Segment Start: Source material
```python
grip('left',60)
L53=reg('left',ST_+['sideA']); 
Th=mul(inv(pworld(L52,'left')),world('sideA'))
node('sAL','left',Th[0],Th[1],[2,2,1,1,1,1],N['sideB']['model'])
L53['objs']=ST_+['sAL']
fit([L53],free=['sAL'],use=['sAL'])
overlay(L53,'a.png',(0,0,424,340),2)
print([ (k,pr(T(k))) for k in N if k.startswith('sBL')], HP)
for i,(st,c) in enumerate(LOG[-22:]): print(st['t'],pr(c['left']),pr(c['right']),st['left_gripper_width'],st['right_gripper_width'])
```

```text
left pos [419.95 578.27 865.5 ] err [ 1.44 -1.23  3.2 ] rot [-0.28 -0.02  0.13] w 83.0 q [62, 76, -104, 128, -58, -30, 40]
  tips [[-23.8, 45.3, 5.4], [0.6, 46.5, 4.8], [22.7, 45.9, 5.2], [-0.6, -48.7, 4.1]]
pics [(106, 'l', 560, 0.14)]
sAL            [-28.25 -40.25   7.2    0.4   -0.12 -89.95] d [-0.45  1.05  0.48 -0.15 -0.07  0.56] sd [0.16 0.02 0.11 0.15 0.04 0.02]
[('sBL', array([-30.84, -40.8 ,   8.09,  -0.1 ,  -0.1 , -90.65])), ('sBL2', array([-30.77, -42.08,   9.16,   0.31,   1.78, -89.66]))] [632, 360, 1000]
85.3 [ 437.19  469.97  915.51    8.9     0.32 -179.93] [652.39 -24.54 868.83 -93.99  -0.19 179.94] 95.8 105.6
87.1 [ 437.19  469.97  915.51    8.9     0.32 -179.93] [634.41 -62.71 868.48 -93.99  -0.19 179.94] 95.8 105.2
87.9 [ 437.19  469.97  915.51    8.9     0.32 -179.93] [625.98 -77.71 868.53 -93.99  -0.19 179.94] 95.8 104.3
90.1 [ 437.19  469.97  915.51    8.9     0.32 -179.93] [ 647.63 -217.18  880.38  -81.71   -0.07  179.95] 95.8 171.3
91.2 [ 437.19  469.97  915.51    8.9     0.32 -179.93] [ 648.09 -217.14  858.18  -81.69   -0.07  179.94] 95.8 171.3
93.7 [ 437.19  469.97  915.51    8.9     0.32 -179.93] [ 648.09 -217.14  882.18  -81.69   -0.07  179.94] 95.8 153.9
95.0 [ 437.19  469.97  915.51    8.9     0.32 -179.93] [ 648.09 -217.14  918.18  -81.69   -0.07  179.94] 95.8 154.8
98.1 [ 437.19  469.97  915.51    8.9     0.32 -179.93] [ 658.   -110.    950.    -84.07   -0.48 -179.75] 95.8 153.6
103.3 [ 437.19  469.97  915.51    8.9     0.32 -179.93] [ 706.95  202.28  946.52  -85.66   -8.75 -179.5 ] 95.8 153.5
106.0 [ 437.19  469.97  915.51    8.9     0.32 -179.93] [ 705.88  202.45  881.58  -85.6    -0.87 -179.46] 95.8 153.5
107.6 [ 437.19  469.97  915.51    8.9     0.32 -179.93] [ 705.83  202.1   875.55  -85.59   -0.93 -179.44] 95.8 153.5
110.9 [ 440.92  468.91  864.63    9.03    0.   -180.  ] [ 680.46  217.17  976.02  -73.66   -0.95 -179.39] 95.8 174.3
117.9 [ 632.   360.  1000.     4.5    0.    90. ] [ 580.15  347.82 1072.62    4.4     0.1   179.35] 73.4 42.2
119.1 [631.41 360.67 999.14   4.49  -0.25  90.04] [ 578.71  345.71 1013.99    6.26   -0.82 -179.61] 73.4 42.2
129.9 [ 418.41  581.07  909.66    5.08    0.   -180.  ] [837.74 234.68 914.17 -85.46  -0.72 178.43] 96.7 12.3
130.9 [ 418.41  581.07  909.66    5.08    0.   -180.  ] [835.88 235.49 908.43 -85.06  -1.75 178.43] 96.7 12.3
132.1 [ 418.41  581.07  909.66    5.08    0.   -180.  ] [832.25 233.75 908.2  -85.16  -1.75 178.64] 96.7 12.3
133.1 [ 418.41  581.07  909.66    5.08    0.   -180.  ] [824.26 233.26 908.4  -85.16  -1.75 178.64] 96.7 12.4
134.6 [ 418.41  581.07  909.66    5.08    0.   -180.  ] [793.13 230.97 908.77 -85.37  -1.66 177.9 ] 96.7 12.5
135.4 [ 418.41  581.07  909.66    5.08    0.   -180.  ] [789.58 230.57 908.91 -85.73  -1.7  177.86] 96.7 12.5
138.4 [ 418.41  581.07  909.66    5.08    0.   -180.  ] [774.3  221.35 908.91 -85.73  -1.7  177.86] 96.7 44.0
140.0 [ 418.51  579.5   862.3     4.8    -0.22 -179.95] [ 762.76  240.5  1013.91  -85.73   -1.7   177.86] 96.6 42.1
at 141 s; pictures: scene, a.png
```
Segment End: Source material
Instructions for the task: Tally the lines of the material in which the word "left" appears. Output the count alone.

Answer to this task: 6